Friday, May 06, 2016

Roasted "Piggy Back" Lobster Tails

What do moms want to eat on Mother's Day? Well, according to this survey, it's seafood! Not only that, but they'd rather eat it at home - with someone else doing the cooking and cleaning up, of course - than go to a crowded, expensive restaurant.


Well, you're in luck! Last night, hubby and I celebrated both of us getting very difficult professional certifications that we've worked on for the past year. I was finally awarded mine last month and he got his yesterday. We said that when this day came, we were going to have lobster and champagne!

Up until last year, I've never really cooked with lobster. When we finished our kitchen remodel, we decided to celebrate with lobster and champagne and I found the easiest, most impressive, and delicious way to prepare them.

You really can't go wrong with this method and presentation. Your mom, or anyone you prepare this for, will think you are a Rockstar!

1. First, let's start out with some lobster tails. We buy ours frozen, which is perfectly fine, and more importantly - reasonable in price! Buying frozen tails versus fresh ones will save you money, plus give you more flexibility on when you want to use them.

The easiest way to defrost frozen lobster tails is in cold water in a bowl in your sink. You never want to try to do this in warm or hot water, as that may make your tails tough, and defrosting them in your refrigerator over a few days can potentially make your tails go bad. Here, I am defrosting 4 tails that were approximately 10-12 ounces in size. I paid $35 for 4, nice-sized tails when they were on sale.

You can tell in the picture, these tails have already been split, meaning someone has cut the top shell with a pair of kitchen shears. This is exactly what I want and I'll explain why later.



Defrosting lobster tails only takes about an hour. You don't need to change the water out and you will know they are ready when you can bend the lobster from top-to-tail like this:


2. Next, we are going to pull out the meat from inside those tails and "piggy back" it to lie on top of the shells. This is where buying pre-split tails comes in handy. If your tails are not pre-split, simply take a pair of kitchen shears and cut the top shell from the top to the end of the tail. Do not cut all the way to the end of the tail, stop about an inch before the tail "fan".

To pull the meat out, gently pull the shell apart.
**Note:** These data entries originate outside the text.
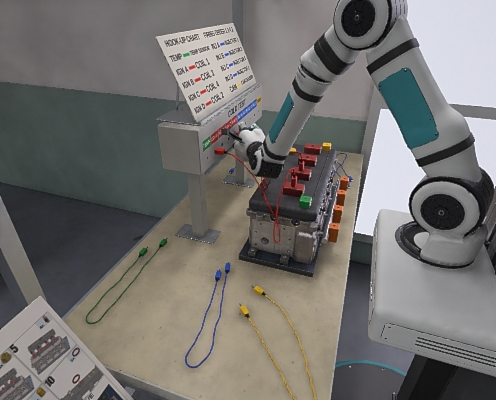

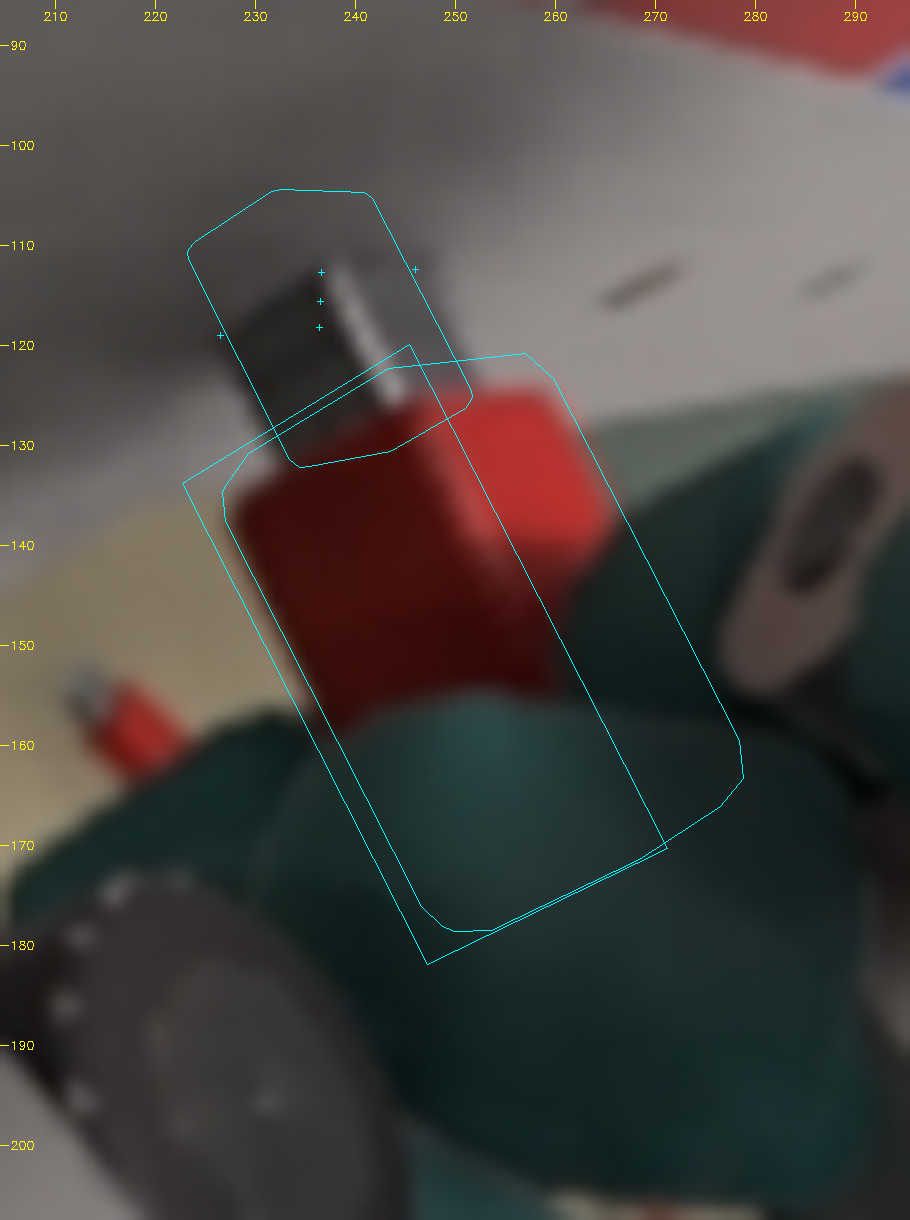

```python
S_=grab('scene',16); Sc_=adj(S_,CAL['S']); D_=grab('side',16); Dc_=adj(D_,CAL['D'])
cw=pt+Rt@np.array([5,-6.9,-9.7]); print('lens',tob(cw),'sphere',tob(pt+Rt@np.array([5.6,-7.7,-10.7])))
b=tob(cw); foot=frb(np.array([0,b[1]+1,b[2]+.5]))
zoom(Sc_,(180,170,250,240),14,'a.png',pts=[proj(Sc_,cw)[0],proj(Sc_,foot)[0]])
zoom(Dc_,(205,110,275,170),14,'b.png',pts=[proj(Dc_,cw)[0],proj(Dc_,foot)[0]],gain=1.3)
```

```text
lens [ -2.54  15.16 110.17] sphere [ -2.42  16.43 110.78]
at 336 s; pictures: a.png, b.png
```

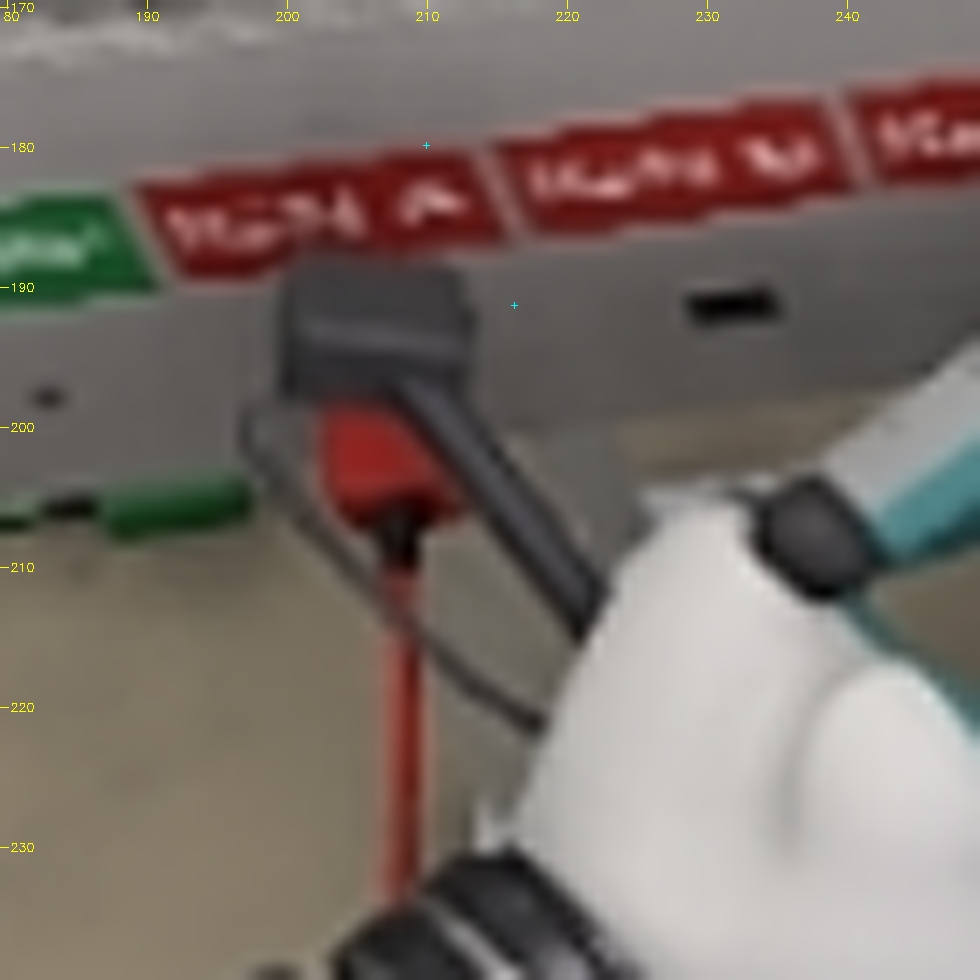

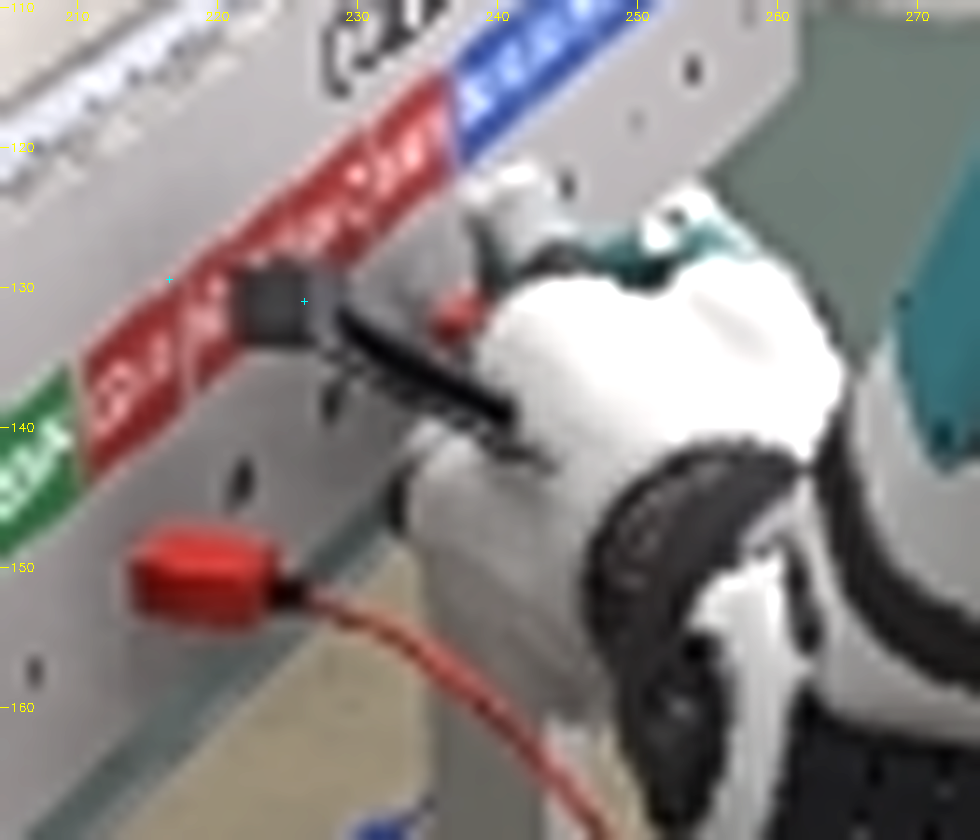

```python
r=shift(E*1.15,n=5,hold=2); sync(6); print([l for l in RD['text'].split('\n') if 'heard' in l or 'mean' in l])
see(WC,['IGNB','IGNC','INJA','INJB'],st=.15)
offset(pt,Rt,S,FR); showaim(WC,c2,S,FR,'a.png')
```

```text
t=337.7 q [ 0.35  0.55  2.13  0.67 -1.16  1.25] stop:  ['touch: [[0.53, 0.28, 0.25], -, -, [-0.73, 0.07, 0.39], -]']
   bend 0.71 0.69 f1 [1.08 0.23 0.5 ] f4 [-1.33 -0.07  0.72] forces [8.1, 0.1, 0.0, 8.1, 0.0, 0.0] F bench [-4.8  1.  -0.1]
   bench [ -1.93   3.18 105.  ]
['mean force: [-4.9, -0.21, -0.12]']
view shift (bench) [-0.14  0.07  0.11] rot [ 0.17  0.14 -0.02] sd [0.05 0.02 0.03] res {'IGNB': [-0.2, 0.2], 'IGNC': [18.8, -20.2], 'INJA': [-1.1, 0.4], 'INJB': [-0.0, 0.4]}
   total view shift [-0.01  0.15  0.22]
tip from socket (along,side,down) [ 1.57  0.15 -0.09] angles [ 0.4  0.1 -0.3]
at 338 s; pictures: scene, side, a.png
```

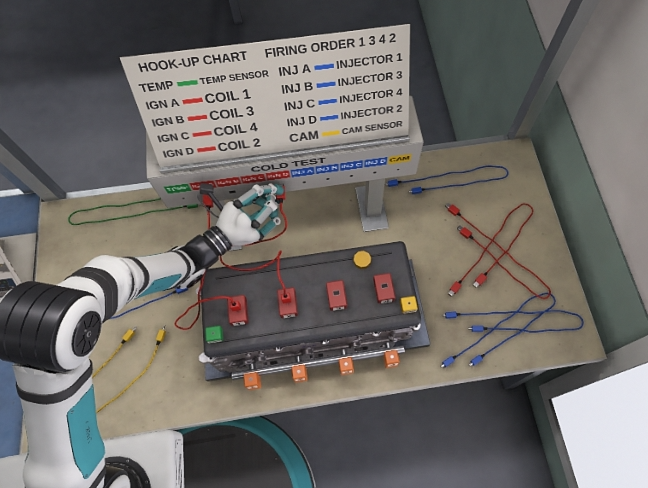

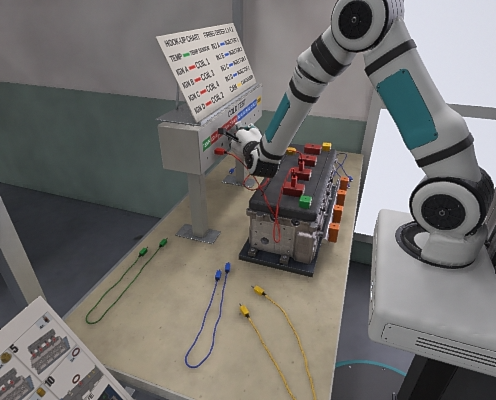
You don't want to rip it apart, but give you enough flexibility to reach in a pull the meat up. Pull the meat up from the lower shell/membrane, it should come up easily, and stop where you feel it is attached to the tail.  At this point, squeeze the shell back together and lay the meat on top of the shell. This is called "piggy backing".

Not only does this give an amazing presentation when it's done, the shell gives the meat a surface to cook on.



3. Once you have your tails prepped, preheat your oven to 375°. Take your tails, put them on a cookie sheet, and rub some olive oil all over the meat (on top and bottom). I usually drizzle a teaspoon or so on the meat and then massage it in with my hands. The olive oil prevents the meat from sticking to the shell and from drying out.

Then sprinkle on a little paprika for color and flavor.


4. Next, roast your tails 1 1/2 minutes per ounce of tail meat. So:

  • 8 oz. tails = 12 minutes
  • 10 oz. tails = 15 minutes
  • 16 oz. tails = 24 minutes
At the end of the necessary time, take your tails out and preheat your oven broiler to HI. Place your oven rack 6 inches from the broiler. Spread a pat of butter on top of each tail (approximately 1/2 tablespoon) and place the tails back in the oven under the broiler. Broil for 3 minutes. 


5. After broiling, sprinkle on some parsley and serve with lemon and butter! I didn't have any parsley, but we certainly celebrated!

Is this not the most delicious thing you've ever seen? And it is so incredibly easy! Our meal, minus the champagne, came to about $12 per plate - that's with 1 tail each, 3 stuffed clams, and some creamed spinach. Not bad, huh? If I went to a restaurant for this meal, I would pay at LEAST double that.

So, go show your mom that she's the Rockstar. Happy Mother's Day to all the moms out there this weekend!